9.1B Multiresolution Tiling for Interactive Viewing of Large Datasets

Wednesday, 17 January 2001: 1:45 PM
K. Palaniappan, University of Missouri, Columbia, MO; and J. B. Fraser

The size of remotely sensed imagery continues to grow at rapid rates with the advent of new high resolution sensors such as one meter imagery from Ikonos or 36 spectral bands from Terra/MODIS. Image mosaics covering large geographical regions are also becoming more prevalent. For example, a Landsat TM mosaic of the conterminous United States (US) at 30 m resolution results in an image with dimensions of 218,000 x 95,000 pixels and uses 160 gigabytes (GB) of storage space at multiple resolutions to facilitate interactive visualization. New techniques are needed to efficiently store and quickly retrieve such large datasets for interactive viewing on computers with physical memory many times smaller than the size of the data to be viewed. Additionally, these datasets often reside on a remote machine further complicating the ability to view and manipulate this data. We present a system for interactively viewing such datasets that not only exceed available memory resources, but potentially exist only in secondary storage of a remote system.

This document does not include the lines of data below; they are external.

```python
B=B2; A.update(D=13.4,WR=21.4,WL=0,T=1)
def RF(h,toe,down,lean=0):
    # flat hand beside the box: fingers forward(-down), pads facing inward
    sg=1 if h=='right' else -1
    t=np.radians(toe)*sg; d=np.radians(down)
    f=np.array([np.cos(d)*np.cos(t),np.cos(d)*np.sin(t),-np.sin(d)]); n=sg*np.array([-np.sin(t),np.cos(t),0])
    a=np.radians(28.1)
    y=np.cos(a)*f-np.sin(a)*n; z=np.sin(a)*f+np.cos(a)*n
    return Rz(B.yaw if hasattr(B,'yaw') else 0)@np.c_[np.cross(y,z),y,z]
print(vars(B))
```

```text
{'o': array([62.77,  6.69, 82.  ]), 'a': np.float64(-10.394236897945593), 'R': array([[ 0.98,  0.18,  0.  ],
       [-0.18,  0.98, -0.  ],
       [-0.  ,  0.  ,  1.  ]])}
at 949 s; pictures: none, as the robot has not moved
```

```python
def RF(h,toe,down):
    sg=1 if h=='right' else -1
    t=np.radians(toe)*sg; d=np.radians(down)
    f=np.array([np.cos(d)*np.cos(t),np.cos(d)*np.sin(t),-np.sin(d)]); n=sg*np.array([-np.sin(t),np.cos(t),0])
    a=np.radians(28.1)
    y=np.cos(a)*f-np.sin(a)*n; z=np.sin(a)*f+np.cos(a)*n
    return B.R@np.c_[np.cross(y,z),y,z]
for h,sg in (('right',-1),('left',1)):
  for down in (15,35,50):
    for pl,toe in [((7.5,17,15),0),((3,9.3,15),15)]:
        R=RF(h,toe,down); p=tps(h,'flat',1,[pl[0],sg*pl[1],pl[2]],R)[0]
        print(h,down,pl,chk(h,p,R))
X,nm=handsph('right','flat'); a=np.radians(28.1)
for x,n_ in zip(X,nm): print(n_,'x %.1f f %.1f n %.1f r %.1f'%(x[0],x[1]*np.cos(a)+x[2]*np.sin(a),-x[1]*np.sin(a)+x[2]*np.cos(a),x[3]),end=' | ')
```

We define optimization criteria to provide for an efficient and truly interactive system. In particular, our goal is to minimize network and disk I/O, while maximizing both on-disk data compression and viewer refresh rate. In order to meet these criteria, several schemes for maintaining the data at multiple resolutions and organizing the data into tiles are presented for providing scaled views and efficient retrieval of view-dependent subsets of the data. These tiles are used within a paging system to make efficient use of memory by caching and swapping sections of data from secondary storage to primary memory based on view in a way similar to that of a virtual memory operating system. Within this system, client-server approaches using existing internet protocols are used to provide similar caching of data to provide interactive viewing of remote datasets. Additionally, approaches for compressing this structured data using wavelet-based compression are given.

This system is designed to meet not only the needs of two-dimensional image data, but adapted for viewing multispectral remote sensing data products and to provide volumetric compression of multidimensional data. Finally, comparisons are made with existing techniques for compressing and viewing very large datasets such as LizardTech's MrSid, and the JPEG 2000 standard.